The PEOPLE of the State of New York, Respondent, v. Robert JONES, Appellant.
Appeals (1) from a judgment of the Supreme Court (Teresi, J.), rendered May 23, 2002 in Albany County, upon a verdict convicting defendant of the crime of criminal possession of a weapon in the third degree, and (2) by permission, from an order of said court, entered January 9, 2003 in Albany County, which denied defendant's motion pursuant to CPL 440.10 to vacate the judgment of conviction, without a hearing.
On October 9, 2001 in the City of Albany, police officer Brad Connors observed a truck turn onto Knox Street without using a turn signal. As a consequence, Connors pulled the vehicle over and requested identification from the female driver. When the driver was unable to provide identification and admitted that her driver's license was suspended, Connors began eliciting information from the two passengers in the vehicle, which included defendant. Following a background check, which revealed the existence of an active arrest warrant for defendant, he was placed under arrest. A search incident to that arrest disclosed a fully loaded banana clip, which was found to be compatible with a .22 caliber pistol subsequently found in the vehicle on the floorboard where defendant had been seated. As a consequence, defendant was indicted and charged with criminal possession of a weapon in the third degree. Following a jury trial, defendant was convicted as charged and sentenced to seven years' imprisonment. Defendant thereafter moved to vacate his conviction, which motion was denied without a hearing. Defendant now appeals from his conviction and the denial of his motion to vacate that conviction.
Initially, defendant contends that because he was not the driver of the truck, the police had no authority to question him and, thus, his ultimate arrest was unlawful. We note first that inasmuch as defendant did not challenge the legality of his arrest by way of a motion to suppress, the issue is not preserved for appellate review (see People v. Lancaster, 272 A.D.2d 719, 719-720, 708 N.Y.S.2d 182  ). In any event, were we to consider defendant's contention, we would find it meritless. Where, as here, a police officer makes a legitimate traffic stop, a request for identification of a passenger constitutes a minimal intrusion that is reasonable where the driver is unable to provide identification or a valid driver's license (cf. People v. Vazquez, 135 A.D.2d 896, 897-898, 522 N.Y.S.2d 294 ; see People v. Tejada, 270 A.D.2d 655, 656, 704 N.Y.S.2d 365 , lv. denied 95 N.Y.2d 805, 711 N.Y.S.2d 173, 733 N.E.2d 245  ).
Defendant next asserts numerous acts of alleged prosecutorial misconduct, which he claims prejudiced him to such extent as to deprive him of his right to a fair trial.
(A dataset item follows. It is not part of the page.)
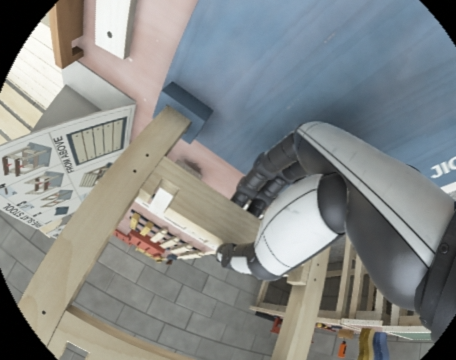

Again, we note that no objections were made regarding such alleged misconduct, thus not preserving the claims for appellate review (see People v. Marshall, 2 A.D.3d 1157, 1158, 768 N.Y.S.2d 703 , lv. denied 2 N.Y.3d 743, 778 N.Y.S.2d 468, 810 N.E.2d 921  ). In any event, were we to consider defendant's claims, we would find them to be without merit. We have considered the remainder of defendant's arguments and find them equally unavailing.
ORDERED that the judgment and order are affirmed.
CREW III, J.
CARDONA, P.J., MUGGLIN, ROSE and LAHTINEN, JJ., concur.